Forse a questo PD manca quella pragmaticità tipica dei nonni artigiani che, avendo fatto tesoro delle proprie esperienze di vita, tramandano ai nipoti l’amore per il senso del “saper fare” prima ancora che le tecniche di costruzione in un confronto e dialogo continuo. Al pari della sconfitta vi è la necessità di rimettere in asse alcune questioni necessarie alla sopravvivenza stessa del Partito.
Il Congresso, momento generativo e rigenerante deve essere fatto, presto, in modo aperto e plurale, senza che si trasformi in una gogna per qualcuno e in una chiacchera da bar per qualcun altro. Il Congresso ha il compito di mettere insieme punti di forza e criticità di un confronto obbiettivo che non sancisca, in nessun modo, la nascita di “altri PD”.
Ci avviamo alla nuova campagna elettorale per le regionali e, si sono già avvistate all’orizzonte navi corsare pronte ad assaltare un centro sinistra frastagliato e fragile ma è proprio nell’ora della delusione che bisogna unirsi, fermarsi a pensare al senso di idee e proposte, al valore del nostro stare insieme, alla vita dei Circoli, alla volontà di partecipazione delle persone, all’inclusione di nuove persone all’interno del partito. L’identità non è una cosa che si può dare per assodata non è una certezza che si ottiene un giorno e che si mantiene per sempre l’idea, va nutrita e vissuta deve essere parte integrante del proprio percorso di crescita personale è di comunità che non può prescindere dal contatto dal dialogo con gli altri.
Concludo queste righe con un invito: partecipate alla vita del Circolo per capirne il senso e le volontà e anche per cambiarlo dall’interno mettendo ogni giorno un mattoncino in più rimettendo al centro, senza egoismi, il Partito e le persone che credono in questo progetto.

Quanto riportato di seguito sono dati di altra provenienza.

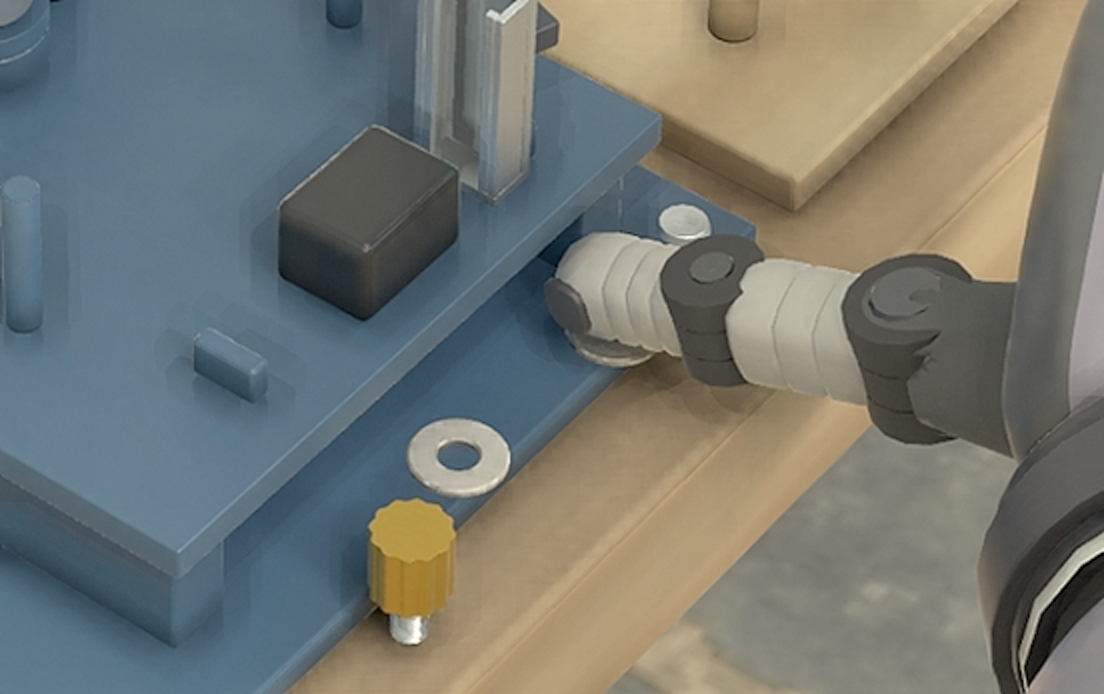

All’interno di una dialettica comunitaria è possibile discutere della stessa dialettica, è possibile tenere fermo e saldo il rispetto per tutti e una volontà granitica di portare avanti molti obiettivi: esistere, desiderare, progettare ma anche agire uscendo dalla logica della continua e logorante mediazione a tutti i costi con la nostra identità in nome della responsabilità.